Refraction and scattering of X-rays in analyzer-based imaging

A new algorithm is introduced for separation of the scattered and non-scattered parts of a monochromatic and well collimated synchrotron radiation beam transmitted through a sample and analyzed by reflection from a perfect crystal in the non-dispersive setting. The observed rocking curve is described by the Voigt function, which is a convolution of Lorentzian and Gaussian functions. For the actual fitting, pseudo-Voigtians are used. The fit yields the scaled integrated intensity (the effect of absorption), the center of the rocking curve (the effect of refraction), and the intensity of the transmitted beam is divided into the scattered and non-scattered parts. The algorithm is tested using samples that exhibit various degrees of refraction and scattering. Very close fits are achieved in an angular range that is 15 times the full width at half-maximum of the intrinsic rocking curve of the analyzer. The scattering part has long tails of Lorentzian shape owing to the `long-slit geometry' of the set-up. Quantitative images of absorption, refraction and scattering are constructed and compared with results of earlier treatments.
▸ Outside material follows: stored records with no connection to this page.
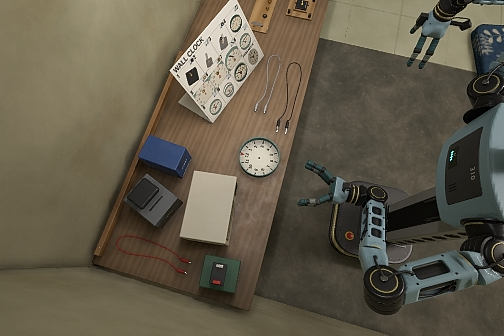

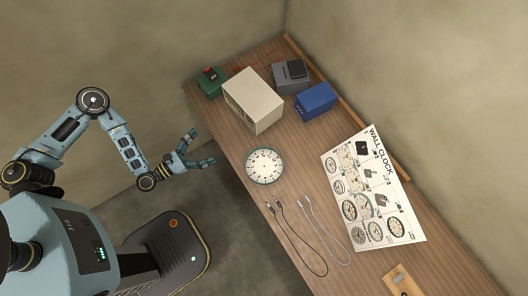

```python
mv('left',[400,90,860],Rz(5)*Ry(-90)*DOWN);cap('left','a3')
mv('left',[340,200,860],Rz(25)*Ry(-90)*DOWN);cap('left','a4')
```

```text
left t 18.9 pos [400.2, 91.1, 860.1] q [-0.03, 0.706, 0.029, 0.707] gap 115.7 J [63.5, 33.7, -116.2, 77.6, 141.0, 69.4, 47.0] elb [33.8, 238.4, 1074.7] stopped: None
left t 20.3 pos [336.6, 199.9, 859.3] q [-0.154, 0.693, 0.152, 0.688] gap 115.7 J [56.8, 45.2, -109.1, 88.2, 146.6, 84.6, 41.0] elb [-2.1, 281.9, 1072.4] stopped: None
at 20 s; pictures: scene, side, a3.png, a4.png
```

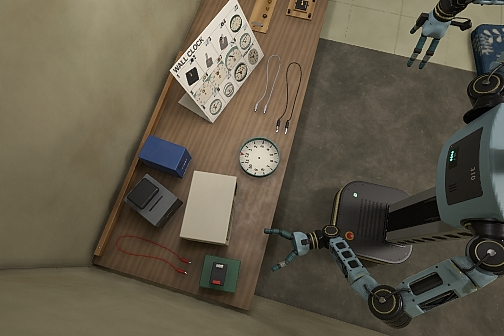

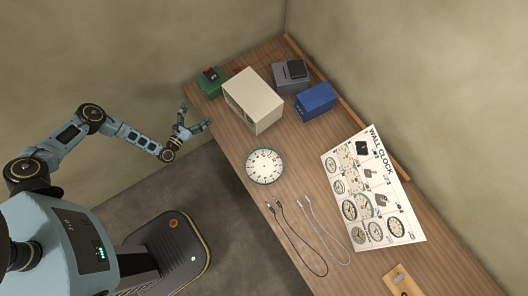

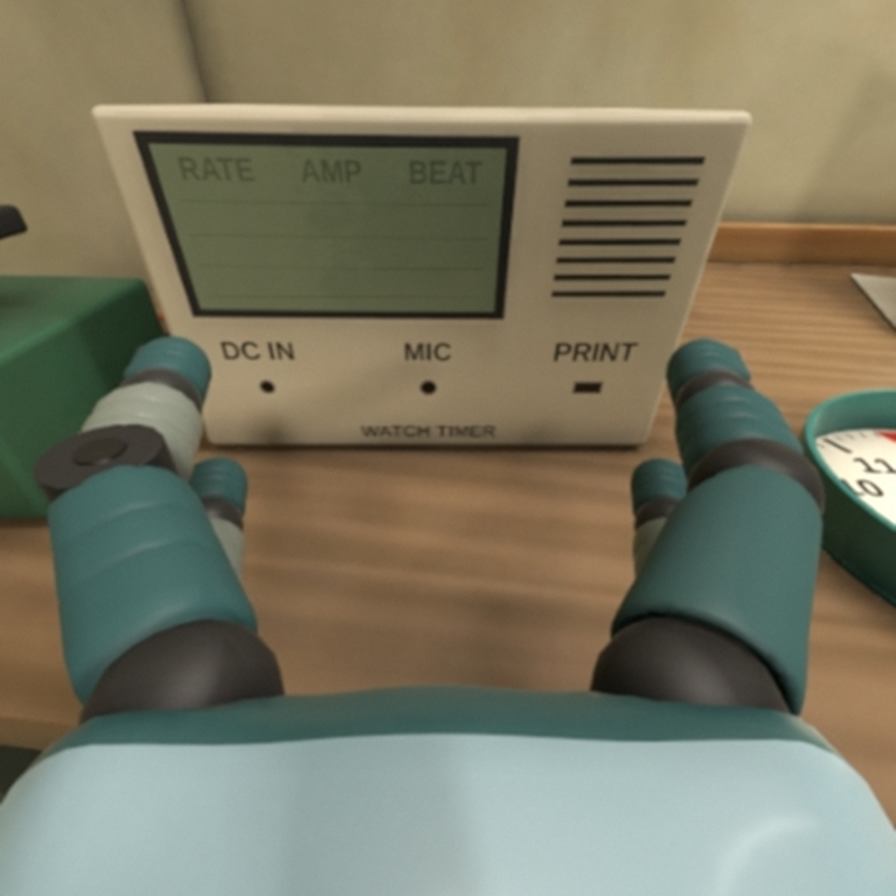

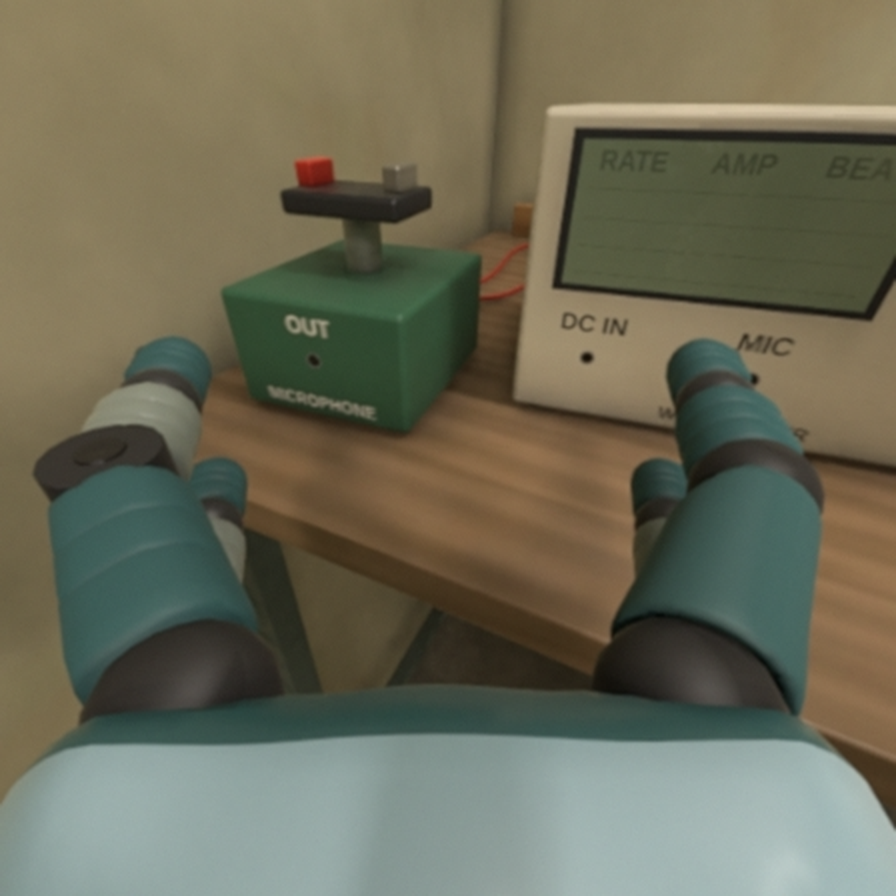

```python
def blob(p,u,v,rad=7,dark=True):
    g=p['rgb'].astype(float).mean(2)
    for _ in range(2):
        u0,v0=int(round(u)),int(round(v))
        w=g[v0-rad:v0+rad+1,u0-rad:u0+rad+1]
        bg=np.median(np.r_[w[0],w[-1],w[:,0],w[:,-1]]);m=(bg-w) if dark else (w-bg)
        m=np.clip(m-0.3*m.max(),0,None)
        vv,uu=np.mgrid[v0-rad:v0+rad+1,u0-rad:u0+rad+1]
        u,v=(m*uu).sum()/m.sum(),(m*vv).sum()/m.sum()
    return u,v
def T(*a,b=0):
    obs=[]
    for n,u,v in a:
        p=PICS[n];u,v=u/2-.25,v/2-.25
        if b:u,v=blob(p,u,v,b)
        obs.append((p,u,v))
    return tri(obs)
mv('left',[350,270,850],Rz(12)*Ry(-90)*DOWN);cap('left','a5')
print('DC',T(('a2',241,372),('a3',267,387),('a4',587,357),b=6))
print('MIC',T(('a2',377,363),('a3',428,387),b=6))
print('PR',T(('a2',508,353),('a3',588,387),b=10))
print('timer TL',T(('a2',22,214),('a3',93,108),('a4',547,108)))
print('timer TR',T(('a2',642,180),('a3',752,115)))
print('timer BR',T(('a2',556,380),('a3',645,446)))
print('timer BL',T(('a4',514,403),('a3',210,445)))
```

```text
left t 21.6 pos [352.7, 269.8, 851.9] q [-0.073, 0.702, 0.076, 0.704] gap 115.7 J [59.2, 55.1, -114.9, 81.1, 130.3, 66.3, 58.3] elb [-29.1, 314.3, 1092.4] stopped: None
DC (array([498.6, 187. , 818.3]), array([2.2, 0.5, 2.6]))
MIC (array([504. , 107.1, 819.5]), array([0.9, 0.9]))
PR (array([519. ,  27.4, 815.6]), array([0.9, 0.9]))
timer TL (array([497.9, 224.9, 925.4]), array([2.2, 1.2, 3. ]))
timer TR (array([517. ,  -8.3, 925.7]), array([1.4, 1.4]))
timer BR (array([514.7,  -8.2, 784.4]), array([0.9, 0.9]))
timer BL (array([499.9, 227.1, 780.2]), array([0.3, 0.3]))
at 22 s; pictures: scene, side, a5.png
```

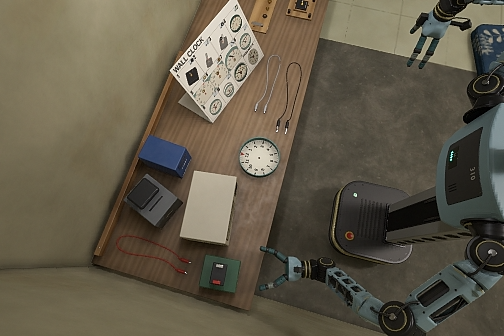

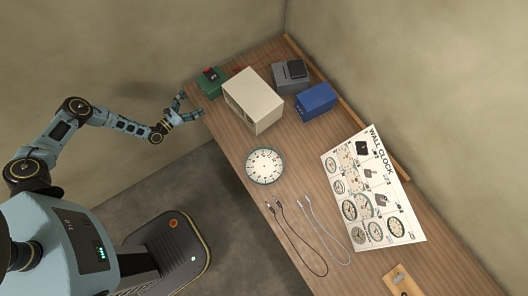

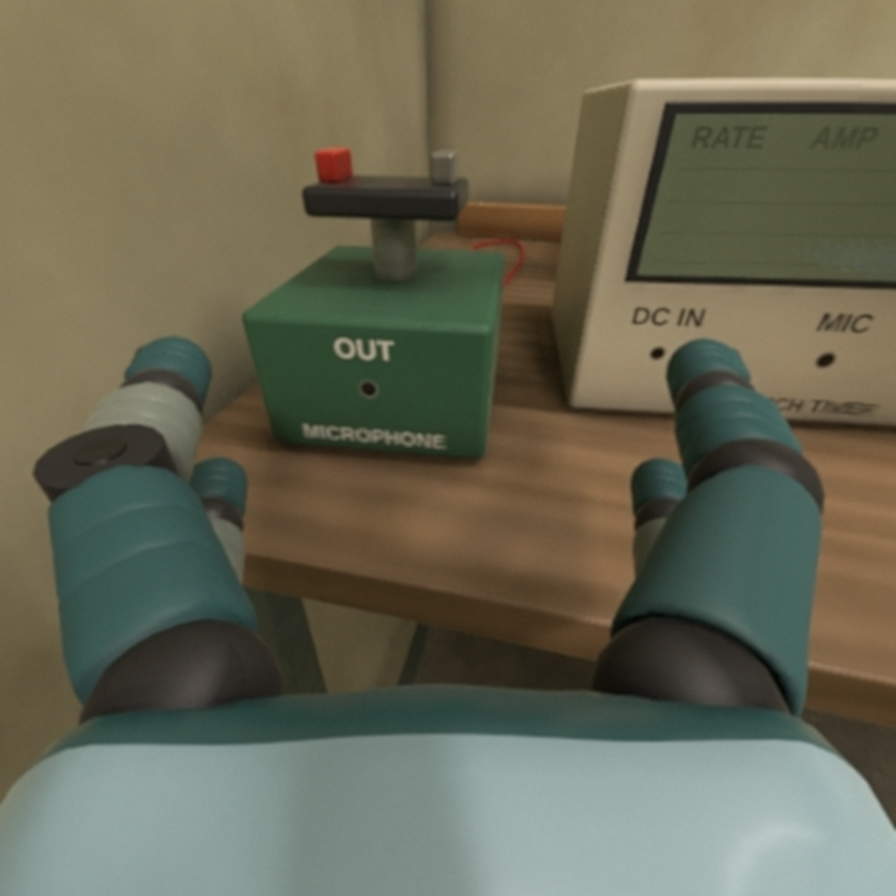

The portion of scattering and the second moment of the observed rocking curve both increase linearly with the sample thickness and yield identical maps of the effects of scattering. The effects of refraction are calculated using the geometrical optics approximation, and a good agreement with experiment is found. The fits with reduced number of data points (minimum number is five) yield closely the same results as fits to the full data set.